Под сенью эпохи и другие игры в первом лице - страница 15
Папа, по образованию юрист, всегда входил в азарт, когда случалось причаститься к своей никогда не практиковавшейся им профессии. Возбуждённый, он дома пересказывал нам в деталях и лицах всю воскресную операцию по взятию Стерина.
– Ну и ну, – только и осталось его на собственный комментарий.
Нашим соседом слева оказался оперативник МВД Федя, высокий, белёсый, с полным голым лицом, интеллигентного вида человек в очках. У него было двое маленьких мальчиков погодков, полнолицых и белоголовых, как отец.
Оперативник Федя был хроническим алкоголиком, – рюмашку с утра для поддержания духа, – но в алкоголе тихим и благодушным человеком. Папа обсуждал с ним иногда юридические дела.
Соседи справа, низкорослая пара строительных чернорабочих, одинаково квадратных – он и она, с такими страшными лицами «едоков картофеля», что когда однажды утром он постучался к нам с просьбой позвонить по телефону, которого у них ещё не было, я, до того времени не знакомая с ним, испугалась его вида и не пустила его в квартиру. Должна была прийти его жена и объяснить мне, что они соседи, показать мне открытую дверь их квартиры, чтобы я не боялась. Впрочем, это были беззлобные люди. Оба пили по-чёрному, как выяснилось позже, но люди были не опасные, жили мирно, с родителями поддерживали дружеские отношения взаимопомощи, и я к ним привыкла. Это они пригласили меня подождать у них дома папу, когда тот задержался в ЦДЛ (Центральный Дом Литераторов) в мамин отъезд в командировку, и даже уговаривали лечь у них спать, пока он не вернётся.
Но я, надеясь, что папа вернётся вовремя, села под дверью и, не дождавшись, уснула, как была – в шубе, с портфелем под боком и без ключей, неизвестно как и где потерянных первый раз в жизни. С малолетства я оставалась дома одна и умела беречь ключи. Так как папа задерживался, я заподозрила, что он пьёт в ЦДЛ и вернуться может глубокой ночью. Так оно и оказалось. Сквозь сон я услышала, как папа вошёл в холл наших четырёх квартир, и открыла глаза. Увидев меня под дверями, папа медленно осел на пол, неловко склонившись набок под тяжестью своего неподъёмного портфеля.
– Матрёна! Что это?.. – с глупой изумлённой улыбкой невнятно выговорил он, и я удостоверилась, что он совершенно пьян.
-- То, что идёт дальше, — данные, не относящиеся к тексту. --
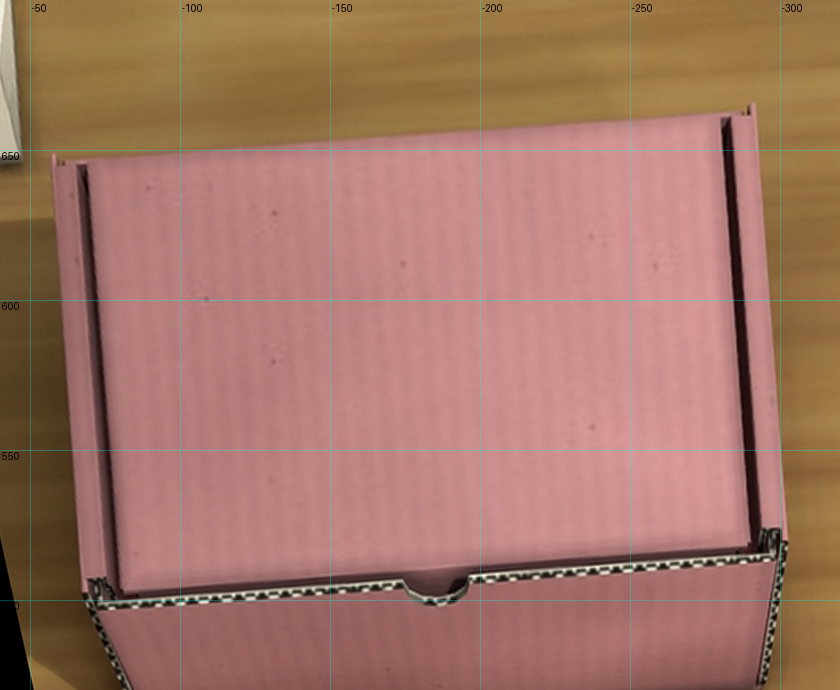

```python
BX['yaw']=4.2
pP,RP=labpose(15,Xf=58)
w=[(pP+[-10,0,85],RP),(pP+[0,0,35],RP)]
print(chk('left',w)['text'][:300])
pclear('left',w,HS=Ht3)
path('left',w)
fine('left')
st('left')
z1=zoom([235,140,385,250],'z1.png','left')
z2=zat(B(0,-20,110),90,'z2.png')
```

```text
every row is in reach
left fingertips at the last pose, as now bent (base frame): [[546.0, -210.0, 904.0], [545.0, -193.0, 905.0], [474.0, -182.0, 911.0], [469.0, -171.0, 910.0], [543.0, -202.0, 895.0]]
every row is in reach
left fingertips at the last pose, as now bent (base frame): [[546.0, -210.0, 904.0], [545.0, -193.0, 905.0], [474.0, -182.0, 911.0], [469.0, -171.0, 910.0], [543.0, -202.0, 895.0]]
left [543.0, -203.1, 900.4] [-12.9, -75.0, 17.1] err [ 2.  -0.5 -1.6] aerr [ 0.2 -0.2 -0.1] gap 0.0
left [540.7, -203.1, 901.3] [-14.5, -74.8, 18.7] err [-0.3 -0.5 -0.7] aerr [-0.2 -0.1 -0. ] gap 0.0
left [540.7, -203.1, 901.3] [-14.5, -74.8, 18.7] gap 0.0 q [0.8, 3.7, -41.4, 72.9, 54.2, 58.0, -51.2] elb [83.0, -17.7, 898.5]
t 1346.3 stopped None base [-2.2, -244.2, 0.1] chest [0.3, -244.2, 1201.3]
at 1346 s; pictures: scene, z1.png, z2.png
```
– Папа, я ключи потеряла, открой скорей, я спать хочу, – быстро пробормотала я, понимая, что браниться сейчас не сумею.
С «едоками картофеля» жил сын, немного старше меня, он учился в ПТУ. Я не обращала на него внимания, пока не оказалось – в тот самый визит, – что он замечательно рисует портреты с фотографий. На моё удивление он оказался утончённее, чем можно было предположить.
– Тебе же надо учиться рисовать, – сказала я.
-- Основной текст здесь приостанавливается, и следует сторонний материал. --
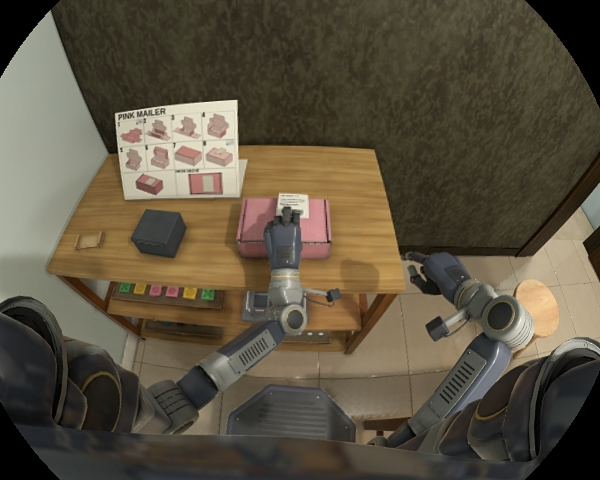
– Да, я буду поступать в художественное училище, – ответил он.
Мать гордилась его даром со скромным достоинством, неожиданно одухотворяющим весь облик квадратного существа с картофельным лицом.
Теперь понимаю, что это была добрая и славная женщина, насколько это было возможно в её среде.
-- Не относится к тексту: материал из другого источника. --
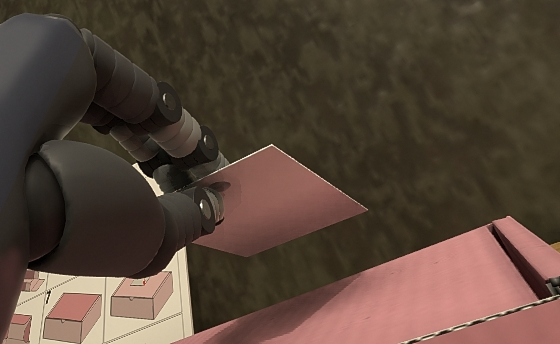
Именно к ним вышел папа на минуту занять какую-то мелочь в мамино командировочное отсутствие, когда я вместо хлеба отрезала себе кусочек мяса с костяшки пальца.
Хлынула кровь, от растерянности я не могла сообразить, что делать с этим кусочком мяса и выбежала в коридор:
– Папа! Что надо сделать? Выбросить или приставить?
Перепуганный не меньше моего папа забыл, за чем пошёл, и вместе мы заметались над моим пальцем, пока папа в полной растерянности не велел мне приставить кусочек на место – «авось, прирастёт». Он таки прирос, и надо заметить, довольно живо. Мама, вернувшись из командировки, увидела его на своём месте, хоть и с небольшим смещением.